Après une courte rémission, René-Guy Cadou décède le 21 mars 1951, à 31 ans, dans sa
maison de Louisfert, entouré par sa femme Hélène et Jean Rousselot passé lui rendre visite.
On apprend aujourd’hui des poèmes de Cadou dans les écoles et c’est heureux. On ne
saurait cependant le réduire à une célébration naïve et bucolique du monde. Cadou n’est pas
solaire, il est sombre, souvent mélancolique, ses notes d’Usage interne le montrent même
parfois mordant. Désireux de bousculer les chaises et les assis. Celle-ci par exemple, qui fustige
les tièdes : « Sortez votre cœur du gousset. Vous avez une chance sur mille d'être à l'heure. » Il
sait se moquer : « Cocteau s’alite, se soigne, espère un mieux (…) d’où l’atmosphère clinique de
ses poèmes. Il s’opère lui-même avec la maîtrise et le petit doigt levé du chirurgien. » Cadou
grince parfois.
Il professe que « la poésie sera toujours l’éloge de la vie dangereuse ». Il chante l’amour
mais sait que le temps presse et ne cesse d’insinuer le tragique de l’existence dans son chant.
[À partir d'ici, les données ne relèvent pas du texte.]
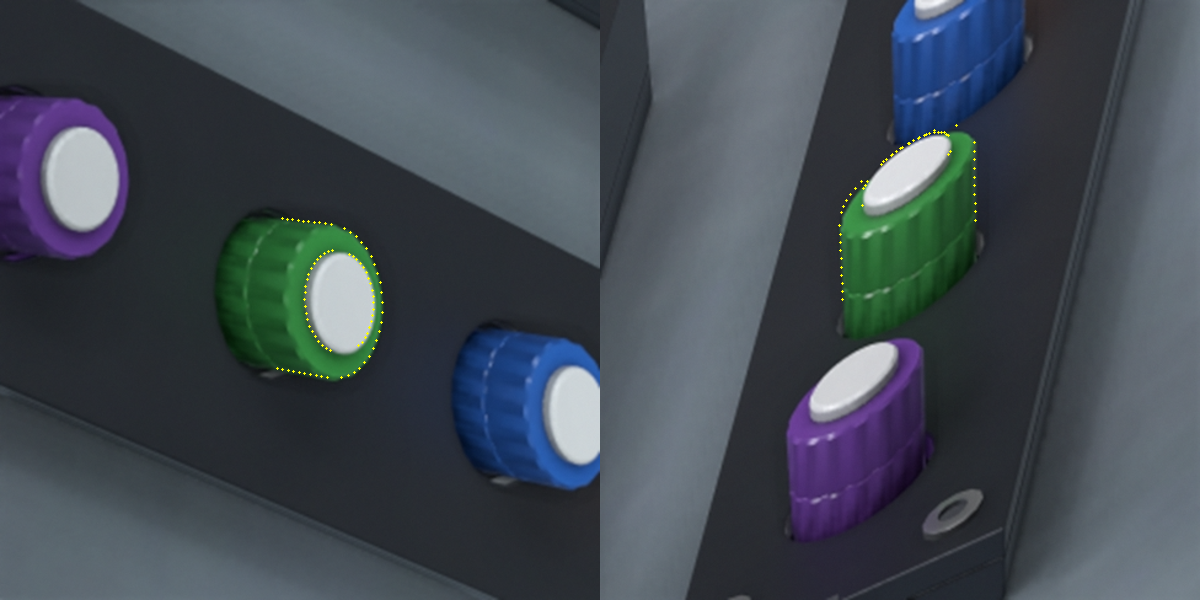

Son lyrisme doit beaucoup au sentiment taraudant de sa précarité.
Sa poésie fait référence au concret, aux objets, aux gestes humbles, mais elle laisse
entendre en bruit de fond une métaphysique angoissée. L’objet résonne, l’objet rayonne. Les
trains par exemple, qui ne cessent de passer et repasser entre ses lignes, avec les gares
désertes, abandonnées, les wagons oubliés, sont le plus souvent une figure de la plus poignante
nostalgie. Ils creusent l’espace, donnent sa profondeur au temps, ferraillent dans un paysage
perdu ou menacé, vont jusqu’à insuffler cette tonalité qu’on pourrait dire du futur antérieur quand
l’auteur semble parler d’outre-tombe.
Son rapport au christianisme lui-même se veut sans doute trop naïf pour ne pas dissimuler
bien des doutes.
Il me semble que ce qu’il écrit de la peinture, qui n’est pas un art de la reproduction (on lui
préférerait la photo), « mais un jet de lumière unique, une concentration de rayons avisés sur les
étonnantes profondeurs de la réalité quotidienne », peut s’appliquer à la poésie. Il parle du
quotidien, mais ce quotidien est pour le moins troublant et formidablement riche.
J’aime par-dessus tout ce qu’il a dit de son ami Lucien Becker : « Becker n'a pas construit
son œuvre dans un souci de plaire, mais dans celui de se mériter lui-même. » Il définit ainsi
magistralement le rapport entre le poète et l’écriture, loin de toute démagogie, mais il énonce
surtout une vérité qui le concerne au premier chef : c’est par la poésie que Cadou s’est accompli.